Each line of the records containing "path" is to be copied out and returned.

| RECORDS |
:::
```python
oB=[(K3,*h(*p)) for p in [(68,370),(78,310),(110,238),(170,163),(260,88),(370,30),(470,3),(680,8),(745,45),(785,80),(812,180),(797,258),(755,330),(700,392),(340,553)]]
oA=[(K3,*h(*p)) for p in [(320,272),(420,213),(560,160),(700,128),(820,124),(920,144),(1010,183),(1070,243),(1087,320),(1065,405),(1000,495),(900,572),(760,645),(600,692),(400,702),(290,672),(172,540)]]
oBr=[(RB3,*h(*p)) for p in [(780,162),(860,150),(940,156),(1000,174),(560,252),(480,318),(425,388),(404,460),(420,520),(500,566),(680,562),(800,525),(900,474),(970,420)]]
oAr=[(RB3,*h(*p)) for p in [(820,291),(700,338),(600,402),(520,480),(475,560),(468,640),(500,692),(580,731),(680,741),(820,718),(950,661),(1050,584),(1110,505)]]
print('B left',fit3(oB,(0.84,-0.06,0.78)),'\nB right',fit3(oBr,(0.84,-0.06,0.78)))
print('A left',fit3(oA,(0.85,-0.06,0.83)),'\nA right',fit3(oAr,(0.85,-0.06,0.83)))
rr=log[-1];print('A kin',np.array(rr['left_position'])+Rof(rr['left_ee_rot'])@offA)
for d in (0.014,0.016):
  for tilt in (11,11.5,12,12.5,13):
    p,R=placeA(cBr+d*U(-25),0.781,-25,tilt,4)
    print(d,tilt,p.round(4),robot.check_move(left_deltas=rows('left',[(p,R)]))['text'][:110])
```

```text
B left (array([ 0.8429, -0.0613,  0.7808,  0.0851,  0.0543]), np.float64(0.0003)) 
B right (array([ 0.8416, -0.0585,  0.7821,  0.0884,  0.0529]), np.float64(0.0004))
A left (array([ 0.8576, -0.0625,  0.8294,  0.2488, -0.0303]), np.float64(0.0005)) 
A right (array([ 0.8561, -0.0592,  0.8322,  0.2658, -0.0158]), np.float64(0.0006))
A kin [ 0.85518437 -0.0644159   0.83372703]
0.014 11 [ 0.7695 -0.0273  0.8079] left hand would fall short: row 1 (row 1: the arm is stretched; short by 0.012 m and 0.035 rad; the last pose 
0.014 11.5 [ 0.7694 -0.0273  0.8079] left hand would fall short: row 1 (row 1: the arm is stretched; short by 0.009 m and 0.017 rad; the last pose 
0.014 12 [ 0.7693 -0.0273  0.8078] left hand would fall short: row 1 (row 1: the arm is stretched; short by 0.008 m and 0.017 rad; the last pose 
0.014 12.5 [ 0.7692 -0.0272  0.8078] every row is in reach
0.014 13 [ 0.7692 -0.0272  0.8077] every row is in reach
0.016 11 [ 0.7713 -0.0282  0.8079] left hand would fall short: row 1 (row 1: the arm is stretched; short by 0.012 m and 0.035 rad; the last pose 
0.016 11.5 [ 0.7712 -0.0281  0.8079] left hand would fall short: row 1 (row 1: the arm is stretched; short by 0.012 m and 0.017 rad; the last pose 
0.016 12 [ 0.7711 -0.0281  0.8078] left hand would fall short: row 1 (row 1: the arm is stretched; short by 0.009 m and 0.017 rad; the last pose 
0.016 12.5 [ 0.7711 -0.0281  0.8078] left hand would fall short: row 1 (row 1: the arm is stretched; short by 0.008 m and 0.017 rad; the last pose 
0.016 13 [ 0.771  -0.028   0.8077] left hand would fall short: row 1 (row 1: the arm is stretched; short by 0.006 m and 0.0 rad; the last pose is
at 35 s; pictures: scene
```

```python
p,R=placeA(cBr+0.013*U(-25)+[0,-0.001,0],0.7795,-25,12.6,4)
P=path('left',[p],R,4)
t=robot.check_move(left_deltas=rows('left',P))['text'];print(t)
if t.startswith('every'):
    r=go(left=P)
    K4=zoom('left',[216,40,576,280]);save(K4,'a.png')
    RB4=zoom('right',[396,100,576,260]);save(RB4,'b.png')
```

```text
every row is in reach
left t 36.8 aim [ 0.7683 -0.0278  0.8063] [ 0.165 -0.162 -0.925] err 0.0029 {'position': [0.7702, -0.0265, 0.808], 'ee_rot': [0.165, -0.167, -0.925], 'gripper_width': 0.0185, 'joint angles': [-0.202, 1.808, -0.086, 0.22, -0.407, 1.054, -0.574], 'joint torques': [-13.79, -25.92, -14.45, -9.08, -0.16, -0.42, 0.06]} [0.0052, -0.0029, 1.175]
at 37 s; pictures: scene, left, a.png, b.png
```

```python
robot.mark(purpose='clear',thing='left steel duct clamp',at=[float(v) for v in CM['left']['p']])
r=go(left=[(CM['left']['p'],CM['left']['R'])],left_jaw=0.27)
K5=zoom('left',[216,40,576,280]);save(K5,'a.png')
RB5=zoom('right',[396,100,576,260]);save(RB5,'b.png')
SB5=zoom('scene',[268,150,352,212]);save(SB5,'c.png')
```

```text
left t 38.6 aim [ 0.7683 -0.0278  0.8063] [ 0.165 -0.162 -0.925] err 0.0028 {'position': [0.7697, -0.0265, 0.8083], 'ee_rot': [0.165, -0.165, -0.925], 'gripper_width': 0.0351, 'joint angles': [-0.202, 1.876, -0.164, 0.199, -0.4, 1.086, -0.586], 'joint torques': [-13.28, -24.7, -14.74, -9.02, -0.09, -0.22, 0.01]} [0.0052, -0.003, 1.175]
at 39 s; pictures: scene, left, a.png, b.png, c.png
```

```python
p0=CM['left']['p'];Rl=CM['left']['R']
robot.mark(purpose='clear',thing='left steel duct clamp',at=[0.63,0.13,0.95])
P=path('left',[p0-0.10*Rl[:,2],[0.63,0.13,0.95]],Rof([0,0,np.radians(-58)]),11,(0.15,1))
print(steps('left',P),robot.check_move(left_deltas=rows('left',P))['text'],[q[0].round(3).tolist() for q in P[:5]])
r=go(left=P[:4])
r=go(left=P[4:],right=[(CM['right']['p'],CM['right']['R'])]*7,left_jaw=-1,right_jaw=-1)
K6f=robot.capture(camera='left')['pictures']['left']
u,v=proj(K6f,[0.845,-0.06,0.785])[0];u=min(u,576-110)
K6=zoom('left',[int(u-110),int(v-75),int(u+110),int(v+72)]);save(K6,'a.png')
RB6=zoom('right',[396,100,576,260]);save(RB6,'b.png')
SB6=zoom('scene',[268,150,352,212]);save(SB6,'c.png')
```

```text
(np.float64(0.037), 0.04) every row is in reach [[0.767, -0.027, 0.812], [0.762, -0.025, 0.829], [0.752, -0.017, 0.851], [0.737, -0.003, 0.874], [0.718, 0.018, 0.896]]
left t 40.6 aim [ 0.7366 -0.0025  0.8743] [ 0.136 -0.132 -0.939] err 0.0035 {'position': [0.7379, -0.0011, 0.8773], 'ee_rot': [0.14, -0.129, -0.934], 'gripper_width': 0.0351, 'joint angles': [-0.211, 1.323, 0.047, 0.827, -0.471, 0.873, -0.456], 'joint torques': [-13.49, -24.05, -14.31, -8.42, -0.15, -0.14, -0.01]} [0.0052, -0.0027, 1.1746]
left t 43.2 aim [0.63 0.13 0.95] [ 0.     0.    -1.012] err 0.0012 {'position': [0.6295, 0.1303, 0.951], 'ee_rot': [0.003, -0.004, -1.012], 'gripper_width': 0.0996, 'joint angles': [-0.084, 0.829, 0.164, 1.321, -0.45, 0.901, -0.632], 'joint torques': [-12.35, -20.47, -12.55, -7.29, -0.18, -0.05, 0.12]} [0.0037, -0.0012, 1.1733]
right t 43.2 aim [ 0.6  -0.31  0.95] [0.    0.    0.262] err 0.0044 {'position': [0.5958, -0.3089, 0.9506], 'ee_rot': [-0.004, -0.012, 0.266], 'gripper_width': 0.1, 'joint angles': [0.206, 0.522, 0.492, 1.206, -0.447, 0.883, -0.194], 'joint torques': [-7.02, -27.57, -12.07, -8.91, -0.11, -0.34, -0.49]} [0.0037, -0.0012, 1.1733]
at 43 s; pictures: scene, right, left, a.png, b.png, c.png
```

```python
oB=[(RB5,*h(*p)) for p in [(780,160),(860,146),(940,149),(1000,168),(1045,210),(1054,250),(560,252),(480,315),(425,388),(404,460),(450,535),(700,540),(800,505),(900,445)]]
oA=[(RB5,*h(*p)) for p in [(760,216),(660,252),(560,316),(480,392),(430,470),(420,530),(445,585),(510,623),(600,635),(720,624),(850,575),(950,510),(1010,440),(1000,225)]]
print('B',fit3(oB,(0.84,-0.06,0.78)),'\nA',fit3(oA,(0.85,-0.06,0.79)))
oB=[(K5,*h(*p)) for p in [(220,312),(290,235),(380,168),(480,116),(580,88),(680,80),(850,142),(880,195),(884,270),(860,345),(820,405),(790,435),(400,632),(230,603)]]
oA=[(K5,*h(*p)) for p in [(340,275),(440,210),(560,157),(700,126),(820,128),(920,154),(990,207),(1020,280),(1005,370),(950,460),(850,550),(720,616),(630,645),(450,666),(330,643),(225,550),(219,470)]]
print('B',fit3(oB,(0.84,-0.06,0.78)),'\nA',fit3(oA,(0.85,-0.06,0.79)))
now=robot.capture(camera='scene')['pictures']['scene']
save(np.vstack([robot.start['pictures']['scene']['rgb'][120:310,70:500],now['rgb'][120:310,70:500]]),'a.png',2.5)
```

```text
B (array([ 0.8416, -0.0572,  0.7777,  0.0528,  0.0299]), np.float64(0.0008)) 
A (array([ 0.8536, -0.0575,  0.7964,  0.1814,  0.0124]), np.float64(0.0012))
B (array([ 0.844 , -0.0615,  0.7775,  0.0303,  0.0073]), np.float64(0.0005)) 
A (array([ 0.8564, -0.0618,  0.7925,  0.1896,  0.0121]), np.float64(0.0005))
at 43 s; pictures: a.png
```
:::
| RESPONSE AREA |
P=path('left',[p],R,4)
P=path('left',[p0-0.10*Rl[:,2],[0.63,0.13,0.95]],Rof([0,0,np.radians(-58)]),11,(0.15,1))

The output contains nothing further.